En 2020, le Grand Raid de La Réunion avait été annulé en raison de la covid et en 2021, David Hauss avait dû déclarer forfait en raison de douleurs persistantes au dos. Mais en 2022, le ciel s’éclaircit, tout lui sourit. Il a pu reprendre l’entraînement à haute intensité et faire une préparation idéale, marquée par deux victoires impériales sur des épreuves internationales de 110 km chez lui en Suisse (Montreux et Crans-Montana). Quand il arrive à La Réunion, trois semaines avant le Grand Raid, tous les indicateurs sont aux verts. Il est en forme et se sent « costaud ». Les jours précédents, le champion est solaire, heureux, serein. Prêt ! Mais rien ne se passera comme prévu. Une nouvelle erreur de balisage dans le groupe de tête lui fera perdre la boussole et exploser de colère. Il ne parviendra pas à prendre sur lui, à se remobiliser, au point d’abandonner à Cilaos après 80 km de course, au pied du Taïbit, dépité, dégoûté, écœuré. Entorse au mental de grade 3.

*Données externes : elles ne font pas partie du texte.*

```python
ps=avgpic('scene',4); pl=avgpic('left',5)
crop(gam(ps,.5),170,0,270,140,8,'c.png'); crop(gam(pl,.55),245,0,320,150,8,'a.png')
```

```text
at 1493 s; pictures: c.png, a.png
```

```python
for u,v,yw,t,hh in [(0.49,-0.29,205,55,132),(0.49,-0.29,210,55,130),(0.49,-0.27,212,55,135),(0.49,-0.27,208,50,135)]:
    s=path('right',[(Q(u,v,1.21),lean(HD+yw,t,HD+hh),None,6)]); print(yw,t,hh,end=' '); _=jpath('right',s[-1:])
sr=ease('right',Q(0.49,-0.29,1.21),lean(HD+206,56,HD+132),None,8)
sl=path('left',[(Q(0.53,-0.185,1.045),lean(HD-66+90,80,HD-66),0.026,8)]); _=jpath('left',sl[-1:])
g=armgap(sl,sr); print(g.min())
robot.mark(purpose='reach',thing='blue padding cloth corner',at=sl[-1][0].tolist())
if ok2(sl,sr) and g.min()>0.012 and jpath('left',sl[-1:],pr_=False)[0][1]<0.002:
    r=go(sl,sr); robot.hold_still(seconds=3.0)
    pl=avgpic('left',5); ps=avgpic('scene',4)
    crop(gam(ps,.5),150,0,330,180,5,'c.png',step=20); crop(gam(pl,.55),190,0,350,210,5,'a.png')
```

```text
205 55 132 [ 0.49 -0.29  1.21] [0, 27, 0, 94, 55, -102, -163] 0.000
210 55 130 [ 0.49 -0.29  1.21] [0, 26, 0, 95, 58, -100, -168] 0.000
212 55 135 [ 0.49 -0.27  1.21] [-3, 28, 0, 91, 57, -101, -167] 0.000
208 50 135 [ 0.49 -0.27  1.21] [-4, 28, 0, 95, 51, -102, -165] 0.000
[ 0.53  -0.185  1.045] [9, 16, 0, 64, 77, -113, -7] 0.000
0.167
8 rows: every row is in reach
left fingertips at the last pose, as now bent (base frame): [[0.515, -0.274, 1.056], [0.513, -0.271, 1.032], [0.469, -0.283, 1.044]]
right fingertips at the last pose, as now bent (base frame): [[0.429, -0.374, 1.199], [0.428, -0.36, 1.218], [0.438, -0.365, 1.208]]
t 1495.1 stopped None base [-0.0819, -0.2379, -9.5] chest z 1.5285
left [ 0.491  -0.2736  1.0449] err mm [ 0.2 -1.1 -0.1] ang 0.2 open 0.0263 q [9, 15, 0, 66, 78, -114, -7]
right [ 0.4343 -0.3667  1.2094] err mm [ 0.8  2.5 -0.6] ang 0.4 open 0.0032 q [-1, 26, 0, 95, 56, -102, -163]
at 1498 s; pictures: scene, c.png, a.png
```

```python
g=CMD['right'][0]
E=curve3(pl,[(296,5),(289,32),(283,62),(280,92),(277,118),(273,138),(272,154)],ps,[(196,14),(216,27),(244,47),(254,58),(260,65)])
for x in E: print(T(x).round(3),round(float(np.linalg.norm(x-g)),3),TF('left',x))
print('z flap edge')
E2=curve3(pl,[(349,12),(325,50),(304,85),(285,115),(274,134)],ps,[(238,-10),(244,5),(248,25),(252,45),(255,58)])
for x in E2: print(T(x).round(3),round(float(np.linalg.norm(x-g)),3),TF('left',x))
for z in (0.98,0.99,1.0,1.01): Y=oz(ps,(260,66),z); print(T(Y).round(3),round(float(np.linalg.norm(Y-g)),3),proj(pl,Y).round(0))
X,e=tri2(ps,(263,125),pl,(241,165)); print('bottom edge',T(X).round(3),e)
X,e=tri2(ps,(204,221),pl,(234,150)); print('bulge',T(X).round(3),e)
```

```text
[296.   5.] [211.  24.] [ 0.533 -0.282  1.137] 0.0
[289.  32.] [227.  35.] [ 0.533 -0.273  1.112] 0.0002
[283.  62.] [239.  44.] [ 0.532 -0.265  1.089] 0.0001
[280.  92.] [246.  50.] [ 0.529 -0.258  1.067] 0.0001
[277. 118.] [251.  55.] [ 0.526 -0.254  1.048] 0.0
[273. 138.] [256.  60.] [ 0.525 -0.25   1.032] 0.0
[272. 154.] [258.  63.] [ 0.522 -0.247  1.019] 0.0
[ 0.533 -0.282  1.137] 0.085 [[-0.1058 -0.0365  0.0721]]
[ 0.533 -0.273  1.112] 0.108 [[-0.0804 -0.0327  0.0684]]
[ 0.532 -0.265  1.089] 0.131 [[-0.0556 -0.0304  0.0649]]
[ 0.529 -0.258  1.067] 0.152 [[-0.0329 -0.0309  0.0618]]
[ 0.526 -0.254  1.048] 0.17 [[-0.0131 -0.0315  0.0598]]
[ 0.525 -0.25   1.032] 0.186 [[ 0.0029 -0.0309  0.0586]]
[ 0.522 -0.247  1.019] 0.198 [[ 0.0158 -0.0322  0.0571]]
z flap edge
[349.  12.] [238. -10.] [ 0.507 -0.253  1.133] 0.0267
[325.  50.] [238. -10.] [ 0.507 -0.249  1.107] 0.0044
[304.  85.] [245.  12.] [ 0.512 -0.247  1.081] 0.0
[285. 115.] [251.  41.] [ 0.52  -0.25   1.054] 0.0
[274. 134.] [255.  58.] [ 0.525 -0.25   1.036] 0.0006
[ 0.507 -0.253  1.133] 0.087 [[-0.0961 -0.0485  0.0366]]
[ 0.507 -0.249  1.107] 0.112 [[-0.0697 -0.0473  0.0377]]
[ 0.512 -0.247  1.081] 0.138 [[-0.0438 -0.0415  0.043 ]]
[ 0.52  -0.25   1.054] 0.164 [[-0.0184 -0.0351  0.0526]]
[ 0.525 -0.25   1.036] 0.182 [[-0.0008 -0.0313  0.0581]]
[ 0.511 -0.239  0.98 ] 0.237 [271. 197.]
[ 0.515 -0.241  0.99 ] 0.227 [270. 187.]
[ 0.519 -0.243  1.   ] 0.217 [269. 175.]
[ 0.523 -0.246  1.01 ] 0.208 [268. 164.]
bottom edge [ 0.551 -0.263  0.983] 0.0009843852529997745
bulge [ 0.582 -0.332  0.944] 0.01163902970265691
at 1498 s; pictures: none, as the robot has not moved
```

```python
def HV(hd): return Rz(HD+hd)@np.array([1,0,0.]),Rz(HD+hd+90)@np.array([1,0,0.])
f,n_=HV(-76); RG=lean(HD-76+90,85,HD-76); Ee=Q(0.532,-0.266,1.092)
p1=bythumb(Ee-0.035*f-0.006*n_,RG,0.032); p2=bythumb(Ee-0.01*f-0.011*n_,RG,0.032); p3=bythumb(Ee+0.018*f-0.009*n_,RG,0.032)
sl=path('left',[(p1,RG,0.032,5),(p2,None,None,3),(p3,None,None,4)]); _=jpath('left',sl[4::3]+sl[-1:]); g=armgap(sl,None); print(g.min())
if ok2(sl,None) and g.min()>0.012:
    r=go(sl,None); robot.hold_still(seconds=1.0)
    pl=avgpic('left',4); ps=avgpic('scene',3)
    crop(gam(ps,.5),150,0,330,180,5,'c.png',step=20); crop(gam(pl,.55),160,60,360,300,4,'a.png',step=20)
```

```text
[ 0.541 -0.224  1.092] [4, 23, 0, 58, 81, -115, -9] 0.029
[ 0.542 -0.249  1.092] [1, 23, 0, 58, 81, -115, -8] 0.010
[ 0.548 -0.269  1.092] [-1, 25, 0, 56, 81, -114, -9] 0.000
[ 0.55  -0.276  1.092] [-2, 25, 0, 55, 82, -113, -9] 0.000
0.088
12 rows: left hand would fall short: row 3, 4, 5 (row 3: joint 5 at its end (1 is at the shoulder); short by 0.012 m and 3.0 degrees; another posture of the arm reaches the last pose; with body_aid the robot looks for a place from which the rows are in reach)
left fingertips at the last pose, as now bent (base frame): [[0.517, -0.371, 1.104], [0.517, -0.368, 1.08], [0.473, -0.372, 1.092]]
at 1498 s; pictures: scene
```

« C’est vraiment un échec pour moi cet abandon », lâchera David Hauss le lendemain dans La Bande à D+, tout en relativisant après une apaisante nuit de sommeil et une nage en mer. Mais sans présager alors qu’il s’apprêtait à sombrer psychologiquement… et physiquement. C’est ce qu’il raconte avec transparence et sa générosité habituelle à Distances+. Un témoignage poignant à lire jusqu’au bout.
Distances+ : En juin dernier, tu annonçais que tu mettais un terme à ta carrière. Plus exactement, tu écrivais que tu arrêtais la compétition et que tu avais décidé d’arrêter l’ultra, justifiant ce choix par ta difficulté à rebondir et à trouver la motivation après ton abandon à la Diagonale des fous 2022 en raison d’erreurs de balisage. L’investissement pour tenter de gagner le Grand Raid de La Réunion, après tes victoires sur la Mascareignes et le Trail de Bourbon, avait été intense. Presque autant que ta prépa pour les Jeux olympiques de Londres, disais-tu. Tu étais venu raconter dans La Bande à D+ ton pétage de plomb quelques heures après ta course. Que s’est-il passé après ça, dans ta tête et dans ta vie d’athlète, avant d’en arriver, six mois plus tard, à dire stop ? Et qu’est-ce que cela a changé de dire stop ?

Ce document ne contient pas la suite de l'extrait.